Há um flagrante paradoxo entre a mulher escritora que dá mostras de toda uma cultura literária embasada nos autores mais importantes da literatura universal e o público a que se destina o livro − as donas de casa − que por meio da atividade culinária estariam garantindo a fidelidade dos maridos, além de ser essa atividade a “ciência mais conveniente à mulher”. Nada é mais contraditório do que esta última afirmação, já que nega tudo o que Juana Manuela acreditava e deixou relatado em seus inúmeros escritos.
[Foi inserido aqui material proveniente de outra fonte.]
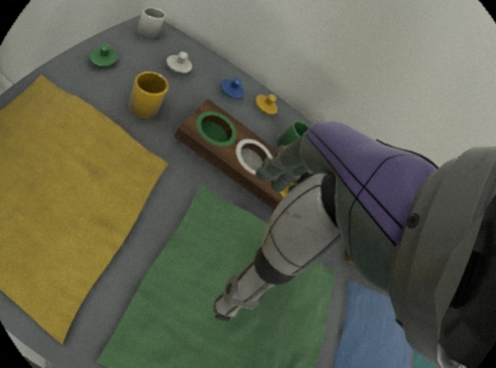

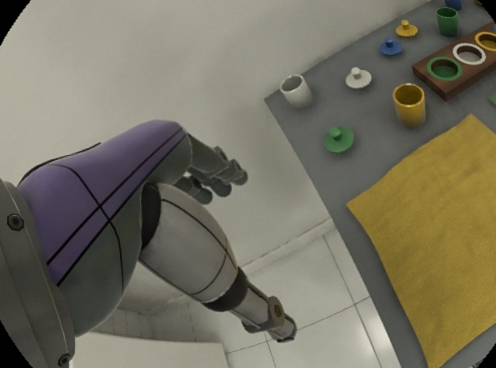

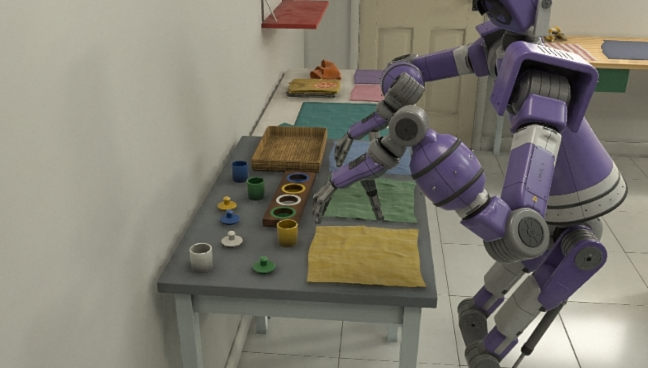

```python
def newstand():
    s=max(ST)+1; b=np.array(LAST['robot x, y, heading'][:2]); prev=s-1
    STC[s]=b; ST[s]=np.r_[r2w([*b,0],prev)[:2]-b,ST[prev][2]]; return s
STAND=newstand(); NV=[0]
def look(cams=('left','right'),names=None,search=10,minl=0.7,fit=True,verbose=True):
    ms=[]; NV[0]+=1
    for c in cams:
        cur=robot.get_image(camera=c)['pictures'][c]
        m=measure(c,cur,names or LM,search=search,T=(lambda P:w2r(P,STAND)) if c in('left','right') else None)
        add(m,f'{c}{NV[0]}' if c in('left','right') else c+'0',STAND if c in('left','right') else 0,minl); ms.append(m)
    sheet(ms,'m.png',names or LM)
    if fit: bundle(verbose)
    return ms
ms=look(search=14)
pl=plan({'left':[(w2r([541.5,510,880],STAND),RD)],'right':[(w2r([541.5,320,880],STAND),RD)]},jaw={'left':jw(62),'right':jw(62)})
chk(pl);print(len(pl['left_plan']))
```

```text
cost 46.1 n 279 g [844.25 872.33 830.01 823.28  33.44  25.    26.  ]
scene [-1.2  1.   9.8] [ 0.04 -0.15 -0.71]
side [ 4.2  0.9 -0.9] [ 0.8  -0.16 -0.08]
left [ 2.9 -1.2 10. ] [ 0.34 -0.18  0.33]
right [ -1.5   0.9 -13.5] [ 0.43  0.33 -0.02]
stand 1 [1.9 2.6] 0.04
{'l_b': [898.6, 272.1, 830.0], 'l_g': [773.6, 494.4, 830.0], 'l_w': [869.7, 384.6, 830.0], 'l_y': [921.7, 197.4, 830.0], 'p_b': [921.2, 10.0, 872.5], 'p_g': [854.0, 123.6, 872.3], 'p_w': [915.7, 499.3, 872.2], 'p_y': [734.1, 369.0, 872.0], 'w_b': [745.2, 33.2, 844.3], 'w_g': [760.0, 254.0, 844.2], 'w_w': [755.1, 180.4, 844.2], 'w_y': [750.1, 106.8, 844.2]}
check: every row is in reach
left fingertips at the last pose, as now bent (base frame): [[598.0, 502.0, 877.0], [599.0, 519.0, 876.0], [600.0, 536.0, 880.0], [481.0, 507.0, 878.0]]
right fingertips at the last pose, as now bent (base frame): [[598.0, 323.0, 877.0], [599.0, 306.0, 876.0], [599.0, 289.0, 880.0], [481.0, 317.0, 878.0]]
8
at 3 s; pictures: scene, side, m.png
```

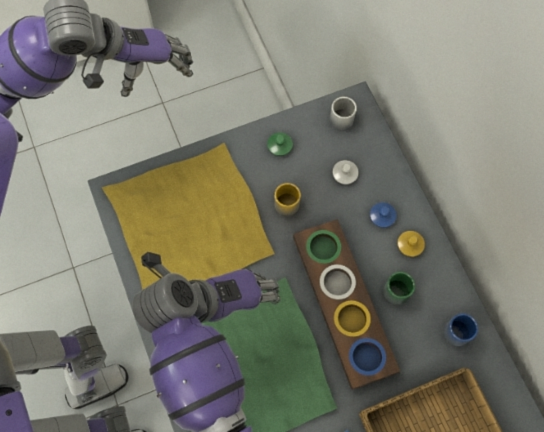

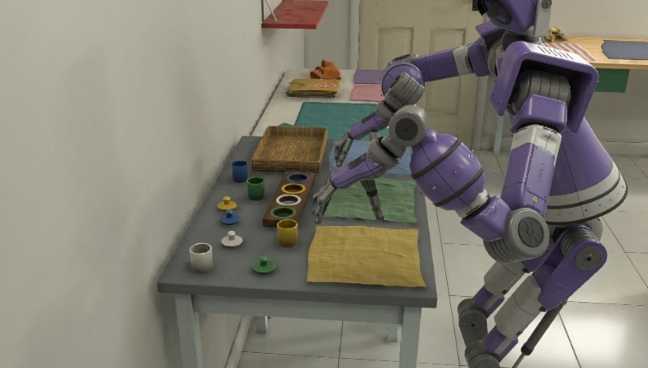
Primeiramente, o que deve ter motivado a escritora saltenha a escrever Cocina ecléctica foi a escolha de um assunto de interesse do público feminino. Gorriti procurou superar as expectativas de um livro de receitas culinárias através da enorme quantidade de pratos incluídos no volume e também pelas variadas formas de preparo, anedotas e histórias que acompanhavam cada receita. Paralelamente a esses fatos, a escritora faz o prólogo do livro e, por meio de uma bem articulada argumentação, que consideramos como uma jogada de marketing para promover a venda da obra, busca induzir o público feminino a acreditar que “a ciência culinária é a que mais convém à mulher”. Todos os motivos expostos são excelentes fundamentos que Juana Manuela direciona para um único fim, o de vender mais exemplares de seu livro. Ao adotar uma postura cordata e submissa aos homens, ela aproxima-se do universo de seu público-alvo, na sua maioria donas de casa que realmente acreditam que sua importância se restringe a cozinhar e cuidar da casa da melhor forma possível.

Juana Manuela procede como uma profissional das letras e do mercado, para quem não existem assuntos menores ou pouco interessantes. Seu livro reivindica também o valor das artes culinárias e das mulheres que cozinham, que são também aquelas que escrevem e que publicam. Ao fazê-lo, contribuem para conservar os cheiros e os sabores da história de

seus países, os quais sobrevivem no tempo graças a uma mulher que soube reuni-los na saborosa linguagem das receitas compartilhadas.

Embora Cocina ecléctica, por sua temática, possa ser consideradoa como uma obra que abarca somente o espaço interior, a cozinha da casa especificamente, devido à enorme quantidade de receitas enviadas por colaboradoras de várias partes da América Hispânica, revela-se como um exemplo de escritura que abrange o mundo exterior por meio da integração de povos que se produz no seu interior. Ali, a figuração de mulheres diferenciadas, por meio das receitas, constrói um diálogo de inclusão centralizado na pena daquela que recolhe e ordena o universo discursivo: Juana Manuela, a escritora. Seu livro dá direito de expressão e voz a todas as mulheres, abrindo brechas no fechado mundo masculino, para permitir o trânsito feminino e iniciar, diríamos até quase “usurpar”, um espaço que só seria conquistado a duras penas. A expressão das mulheres, que sabiam que suas palavras eram ouvidas apenas nos pátios ou na cozinha da casa, transforma-se numa obra que reúne democraticamente etnias variadas (índias, brancas, européias, “criollas”, negras), classes sociais distintas (senhoras, escravas, freiras), em torno das receitas de comidas que deram certo.

A obra Cocina ecléctica deve ser valorizada, portanto, não só por procurar estabelecer e solidificar a união dos povos da América Hispânica, mas também porque a referida obra prioriza a comunhão e o ato de compartilhar com generosidade uma receita especial, a qual poderá ser conhecida e apreciada por todos aqueles que habitam diferentes partes da América, irmanando-os sem qualquer distinção num todo indissolúvel e ilimitado que é o espaço americano.